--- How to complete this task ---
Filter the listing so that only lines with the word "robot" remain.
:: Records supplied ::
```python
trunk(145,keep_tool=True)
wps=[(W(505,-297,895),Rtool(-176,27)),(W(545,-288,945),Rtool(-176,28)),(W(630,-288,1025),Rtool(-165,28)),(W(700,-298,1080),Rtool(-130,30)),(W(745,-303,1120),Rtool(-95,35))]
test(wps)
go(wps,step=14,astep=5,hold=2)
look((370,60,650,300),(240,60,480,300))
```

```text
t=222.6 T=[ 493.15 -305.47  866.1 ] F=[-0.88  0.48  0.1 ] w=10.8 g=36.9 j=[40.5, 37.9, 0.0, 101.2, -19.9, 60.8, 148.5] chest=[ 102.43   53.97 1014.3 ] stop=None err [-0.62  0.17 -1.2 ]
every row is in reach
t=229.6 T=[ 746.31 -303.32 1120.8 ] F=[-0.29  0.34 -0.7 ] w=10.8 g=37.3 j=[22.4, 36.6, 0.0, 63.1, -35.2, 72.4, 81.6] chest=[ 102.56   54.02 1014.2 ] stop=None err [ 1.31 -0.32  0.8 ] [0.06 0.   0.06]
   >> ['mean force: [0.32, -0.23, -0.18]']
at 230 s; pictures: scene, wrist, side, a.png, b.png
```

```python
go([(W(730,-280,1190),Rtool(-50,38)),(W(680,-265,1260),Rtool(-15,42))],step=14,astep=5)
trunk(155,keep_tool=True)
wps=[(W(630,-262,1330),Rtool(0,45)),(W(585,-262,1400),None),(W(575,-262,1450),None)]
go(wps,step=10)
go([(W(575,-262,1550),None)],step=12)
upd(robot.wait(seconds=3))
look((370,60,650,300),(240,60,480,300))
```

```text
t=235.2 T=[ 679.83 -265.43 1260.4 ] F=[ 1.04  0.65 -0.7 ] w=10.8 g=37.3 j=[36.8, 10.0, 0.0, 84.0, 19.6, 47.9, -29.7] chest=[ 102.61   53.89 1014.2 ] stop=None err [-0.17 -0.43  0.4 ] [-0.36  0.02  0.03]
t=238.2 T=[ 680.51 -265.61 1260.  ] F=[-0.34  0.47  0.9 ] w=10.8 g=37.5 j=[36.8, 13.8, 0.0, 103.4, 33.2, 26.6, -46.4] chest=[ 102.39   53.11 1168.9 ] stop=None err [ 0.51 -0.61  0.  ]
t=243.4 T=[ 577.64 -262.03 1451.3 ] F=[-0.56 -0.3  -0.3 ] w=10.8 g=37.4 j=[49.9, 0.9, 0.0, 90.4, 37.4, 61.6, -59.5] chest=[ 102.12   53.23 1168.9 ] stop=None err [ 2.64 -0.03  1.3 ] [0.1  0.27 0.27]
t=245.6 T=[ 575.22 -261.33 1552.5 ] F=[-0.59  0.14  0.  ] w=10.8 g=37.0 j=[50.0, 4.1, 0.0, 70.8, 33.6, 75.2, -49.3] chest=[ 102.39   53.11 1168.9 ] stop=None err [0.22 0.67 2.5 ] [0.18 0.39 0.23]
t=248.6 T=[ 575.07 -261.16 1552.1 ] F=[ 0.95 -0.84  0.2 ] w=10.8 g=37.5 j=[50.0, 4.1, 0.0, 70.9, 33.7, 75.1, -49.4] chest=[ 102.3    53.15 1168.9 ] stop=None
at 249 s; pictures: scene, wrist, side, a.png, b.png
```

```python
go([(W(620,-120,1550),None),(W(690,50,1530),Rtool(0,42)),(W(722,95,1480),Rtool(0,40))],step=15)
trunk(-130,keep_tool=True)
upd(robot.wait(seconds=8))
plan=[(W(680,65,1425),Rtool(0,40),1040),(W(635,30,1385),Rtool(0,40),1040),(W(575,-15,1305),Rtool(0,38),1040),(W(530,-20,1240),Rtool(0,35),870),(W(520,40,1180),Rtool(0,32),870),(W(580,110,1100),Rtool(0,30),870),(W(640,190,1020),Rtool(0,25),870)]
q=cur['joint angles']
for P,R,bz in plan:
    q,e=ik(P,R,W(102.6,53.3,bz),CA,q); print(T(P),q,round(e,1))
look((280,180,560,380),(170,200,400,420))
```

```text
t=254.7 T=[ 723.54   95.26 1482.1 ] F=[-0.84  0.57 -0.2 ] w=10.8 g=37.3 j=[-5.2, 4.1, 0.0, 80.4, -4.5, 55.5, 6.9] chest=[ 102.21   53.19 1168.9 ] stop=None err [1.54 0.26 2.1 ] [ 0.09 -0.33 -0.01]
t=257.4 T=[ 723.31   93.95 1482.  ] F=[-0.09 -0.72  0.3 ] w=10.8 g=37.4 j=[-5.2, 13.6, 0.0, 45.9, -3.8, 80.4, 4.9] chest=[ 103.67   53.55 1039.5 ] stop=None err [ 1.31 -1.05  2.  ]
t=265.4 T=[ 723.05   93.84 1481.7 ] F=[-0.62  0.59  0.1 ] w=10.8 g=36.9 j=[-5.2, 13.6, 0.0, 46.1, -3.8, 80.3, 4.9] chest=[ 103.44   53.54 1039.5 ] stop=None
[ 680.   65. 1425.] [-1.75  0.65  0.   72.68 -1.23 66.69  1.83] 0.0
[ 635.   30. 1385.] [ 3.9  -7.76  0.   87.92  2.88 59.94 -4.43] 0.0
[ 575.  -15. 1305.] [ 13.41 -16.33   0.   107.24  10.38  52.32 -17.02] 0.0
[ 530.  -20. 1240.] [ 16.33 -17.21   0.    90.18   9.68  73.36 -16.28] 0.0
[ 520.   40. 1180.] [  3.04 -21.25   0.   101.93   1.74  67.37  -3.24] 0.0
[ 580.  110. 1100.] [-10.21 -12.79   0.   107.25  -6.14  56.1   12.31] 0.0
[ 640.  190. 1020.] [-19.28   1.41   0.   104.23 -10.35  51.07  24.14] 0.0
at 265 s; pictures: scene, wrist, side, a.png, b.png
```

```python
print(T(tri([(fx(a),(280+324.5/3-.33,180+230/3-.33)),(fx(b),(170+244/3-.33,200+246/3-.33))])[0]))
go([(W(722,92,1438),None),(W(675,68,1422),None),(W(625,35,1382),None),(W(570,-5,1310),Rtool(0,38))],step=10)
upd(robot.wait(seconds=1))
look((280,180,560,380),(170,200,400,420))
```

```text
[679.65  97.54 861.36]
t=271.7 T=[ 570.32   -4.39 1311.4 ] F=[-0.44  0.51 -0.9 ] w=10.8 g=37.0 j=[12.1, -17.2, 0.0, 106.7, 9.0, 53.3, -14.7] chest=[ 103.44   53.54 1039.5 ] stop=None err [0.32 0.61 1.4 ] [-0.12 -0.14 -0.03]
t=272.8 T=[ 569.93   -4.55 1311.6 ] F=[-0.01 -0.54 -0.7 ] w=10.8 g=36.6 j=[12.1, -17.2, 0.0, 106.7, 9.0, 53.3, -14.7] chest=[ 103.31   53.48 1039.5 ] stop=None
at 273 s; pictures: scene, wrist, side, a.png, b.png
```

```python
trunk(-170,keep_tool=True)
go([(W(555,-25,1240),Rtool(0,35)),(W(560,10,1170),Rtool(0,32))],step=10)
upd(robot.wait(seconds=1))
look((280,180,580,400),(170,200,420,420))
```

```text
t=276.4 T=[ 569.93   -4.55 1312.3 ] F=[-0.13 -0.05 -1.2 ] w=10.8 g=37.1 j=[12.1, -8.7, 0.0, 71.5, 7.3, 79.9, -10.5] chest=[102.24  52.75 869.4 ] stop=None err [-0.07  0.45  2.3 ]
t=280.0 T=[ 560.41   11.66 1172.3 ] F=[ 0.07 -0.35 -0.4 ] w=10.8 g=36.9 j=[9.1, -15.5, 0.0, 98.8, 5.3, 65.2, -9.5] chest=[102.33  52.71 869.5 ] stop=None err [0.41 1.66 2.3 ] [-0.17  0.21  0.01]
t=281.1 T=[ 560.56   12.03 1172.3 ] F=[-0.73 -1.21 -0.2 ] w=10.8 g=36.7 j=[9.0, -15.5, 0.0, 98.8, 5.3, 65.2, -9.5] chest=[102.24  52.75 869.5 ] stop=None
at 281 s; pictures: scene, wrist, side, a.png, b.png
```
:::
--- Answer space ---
upd(robot.wait(seconds=3))
upd(robot.wait(seconds=8))
upd(robot.wait(seconds=1))
upd(robot.wait(seconds=1))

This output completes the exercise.